Financial Guidance for 45 to Retirement

Today’s column is addressed to readers between 45 and retirement age – the baby boomers and gen X-ers. Good news: it’s never too late to get your finances in order. But the quicker you start the easier it’s going to be, so stop procrastinating and make 2021 the year that changed your life.

A great way to start would be to buy my new book, Retirement Made Simple. I wrote it for you, and it covers a whole raft of essential ideas and strategies in a simple way. Obviously, it’s impossible to condense 420 pages to one article, so today I’ll focus on two of the most important ones.

A primary goal should be to arrive at retirement with your home paid off, and one of the most common questions I receive is whether it is better to focus your resources on paying down the mortgage, or on boosting your superannuation. It’s a no-brainer: boost your superannuation.

Think about it – your mortgage interest rate should be no more than 3% per annum, and a good superannuation fund should be returning close to 8%. Furthermore, any money you use to pay down your mortgage is made from after-tax dollars, whereas concessional contributions to superannuation lose just 15% in tax.

CASE STUDY A couple are 15 years away from retirement and owe $300,000 on their mortgage. They have negotiated an interest rate of 2.5%, but due to inertia have left their monthly payments at $1185. At this rate the term will be 30 years. And because of the way the mathematics of compound interest work, their balance after 15 years will still be $180,000. They need to take action.

The most obvious strategy would be raise the repayments to $2,000 a month, which would pay it off in 15 years. This strategy would require extra payments of $815 a month. They are in the 34.5% tax bracket so the pre-tax cost of $815 a month is $1250 a month.

Instead of boosting the mortgage payments, they could contribute $1250 a month as additional superannuation contributions. These payments would be tax-deductible, as long as their total concessional contributions, including the employer contribution, did not exceed $25,000 a year, per person.

After contributions tax of 15%, $1250 a month becomes $1063 a month. If their fund returned 8% there would be an additional $350,000 in super in 15 years. They could withdraw $180,000 tax-free to pay the mortgage off, leaving a bonus of $170,000 in their superannuation.

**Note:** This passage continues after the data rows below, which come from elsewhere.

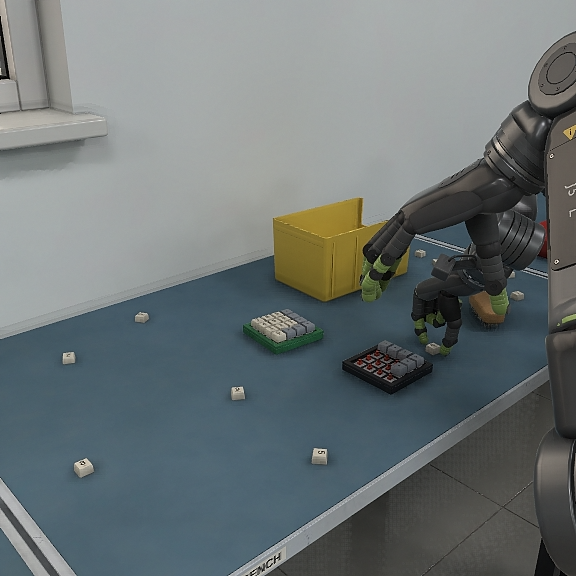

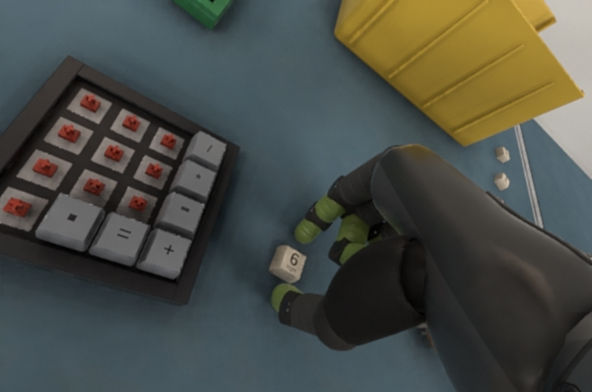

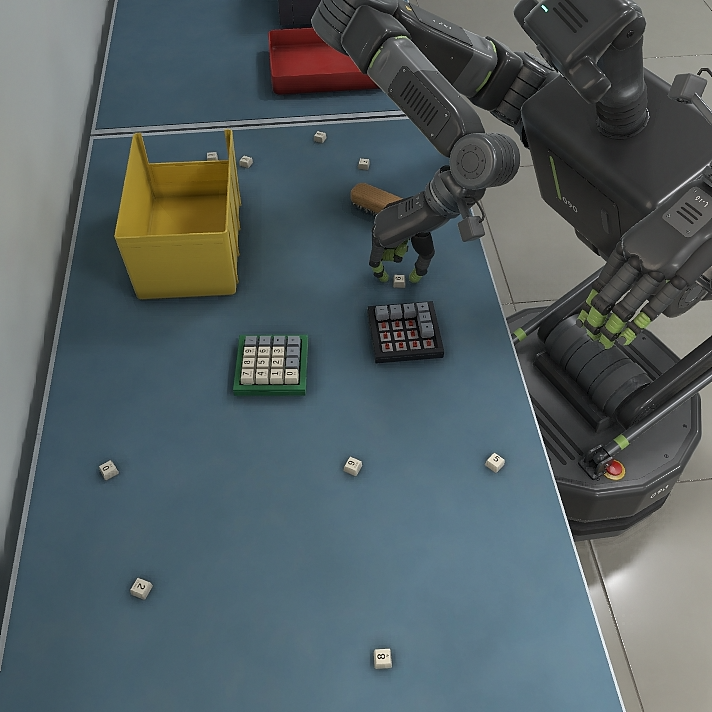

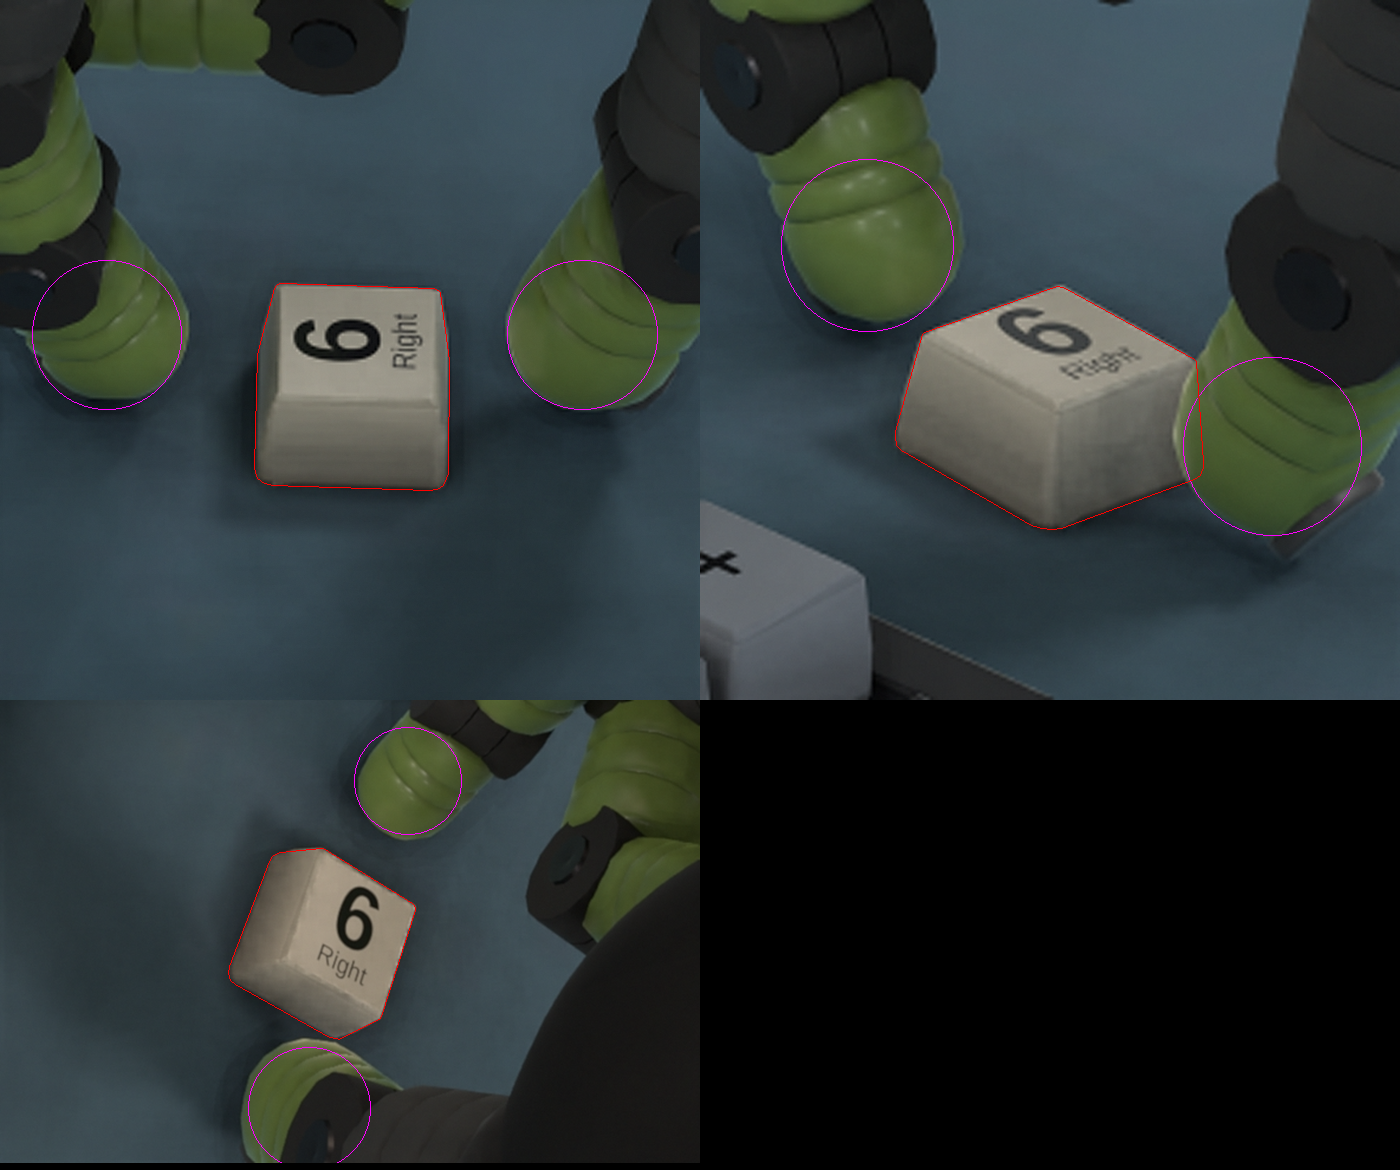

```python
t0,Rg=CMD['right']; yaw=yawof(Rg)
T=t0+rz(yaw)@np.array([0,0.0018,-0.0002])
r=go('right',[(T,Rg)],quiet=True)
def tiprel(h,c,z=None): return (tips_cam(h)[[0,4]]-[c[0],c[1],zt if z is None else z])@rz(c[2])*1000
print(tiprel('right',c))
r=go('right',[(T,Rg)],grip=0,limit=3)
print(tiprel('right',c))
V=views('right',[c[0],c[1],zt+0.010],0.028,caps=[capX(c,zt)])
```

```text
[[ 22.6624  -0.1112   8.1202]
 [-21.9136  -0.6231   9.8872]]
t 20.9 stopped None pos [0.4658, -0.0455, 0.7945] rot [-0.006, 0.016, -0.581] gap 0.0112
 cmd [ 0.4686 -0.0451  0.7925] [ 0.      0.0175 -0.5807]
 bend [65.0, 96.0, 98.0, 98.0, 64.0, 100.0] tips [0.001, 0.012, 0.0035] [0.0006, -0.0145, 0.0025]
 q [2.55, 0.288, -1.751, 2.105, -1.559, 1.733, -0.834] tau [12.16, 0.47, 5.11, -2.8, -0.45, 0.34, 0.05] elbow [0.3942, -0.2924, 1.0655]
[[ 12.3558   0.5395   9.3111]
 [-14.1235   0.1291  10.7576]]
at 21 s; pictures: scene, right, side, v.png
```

This highlights the power of a good strategy. By investing $1250 per-tax a month into their future, this couple can achieve $815 a month paid off the mortgage, or $1063 a month invested in super. By choosing the better strategy, they should be able to pay off the house at retirement and retire with an additional $170,000 to draw on.

If your house is paid off, superannuation is the perfect vehicle. If you are earning $100,000 a year now, your employer should be contributing $9500 a year. You can contribute an additional $15,500 a year, for which you can claim a tax deduction. This would be a net $13,175 a year after contributions tax. Keep this up for 15 years and there should be an additional $360,000 in your fund. And of course, you won’t draw it all on the day you retire. If you left the whole sum to grow, a further 10 years could see it worth $1 million. While your own situation will fall somewhere between those extremes, you can be sure you will have given yourself a much more comfortable retirement.

As you have just read, simple, inexpensive strategies can make a major difference to the amount of money you have in retirement. No-one can slow the passing of time, but you can make it work for you by acting now.